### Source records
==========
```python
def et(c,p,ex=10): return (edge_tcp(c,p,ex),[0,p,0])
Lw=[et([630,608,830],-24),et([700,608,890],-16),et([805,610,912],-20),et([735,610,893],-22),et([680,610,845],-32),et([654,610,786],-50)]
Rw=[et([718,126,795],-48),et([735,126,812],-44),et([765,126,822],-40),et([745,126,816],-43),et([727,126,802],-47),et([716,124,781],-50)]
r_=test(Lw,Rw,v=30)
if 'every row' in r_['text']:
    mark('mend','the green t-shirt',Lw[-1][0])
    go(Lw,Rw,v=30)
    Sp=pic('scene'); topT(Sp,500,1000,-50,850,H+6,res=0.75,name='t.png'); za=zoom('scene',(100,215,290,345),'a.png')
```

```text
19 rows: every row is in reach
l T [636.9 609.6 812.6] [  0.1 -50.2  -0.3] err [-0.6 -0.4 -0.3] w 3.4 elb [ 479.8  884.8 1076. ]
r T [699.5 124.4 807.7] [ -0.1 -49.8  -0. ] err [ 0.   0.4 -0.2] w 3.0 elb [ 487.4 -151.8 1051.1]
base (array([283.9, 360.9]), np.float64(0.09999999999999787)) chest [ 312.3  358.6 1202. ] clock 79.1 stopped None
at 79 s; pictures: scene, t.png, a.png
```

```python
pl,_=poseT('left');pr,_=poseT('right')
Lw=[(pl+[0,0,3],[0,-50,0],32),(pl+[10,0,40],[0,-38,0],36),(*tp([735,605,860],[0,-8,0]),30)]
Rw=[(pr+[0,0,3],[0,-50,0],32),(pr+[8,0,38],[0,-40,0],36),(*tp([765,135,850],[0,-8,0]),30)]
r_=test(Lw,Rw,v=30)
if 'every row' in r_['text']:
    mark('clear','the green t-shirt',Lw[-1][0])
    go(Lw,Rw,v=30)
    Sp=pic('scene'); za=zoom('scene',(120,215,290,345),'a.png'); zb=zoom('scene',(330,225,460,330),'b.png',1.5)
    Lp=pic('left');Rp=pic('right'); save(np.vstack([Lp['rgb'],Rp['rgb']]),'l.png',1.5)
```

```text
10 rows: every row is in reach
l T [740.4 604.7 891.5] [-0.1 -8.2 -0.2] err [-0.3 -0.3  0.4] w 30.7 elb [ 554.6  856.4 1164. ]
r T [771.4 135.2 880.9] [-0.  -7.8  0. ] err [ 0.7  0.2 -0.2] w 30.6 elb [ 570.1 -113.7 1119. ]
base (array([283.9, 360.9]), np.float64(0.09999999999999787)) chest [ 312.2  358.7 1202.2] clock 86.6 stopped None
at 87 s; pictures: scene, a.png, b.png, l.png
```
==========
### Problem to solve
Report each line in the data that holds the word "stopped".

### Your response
base (array([283.9, 360.9]), np.float64(0.09999999999999787)) chest [ 312.3  358.6 1202. ] clock 79.1 stopped None
base (array([283.9, 360.9]), np.float64(0.09999999999999787)) chest [ 312.2  358.7 1202.2] clock 86.6 stopped None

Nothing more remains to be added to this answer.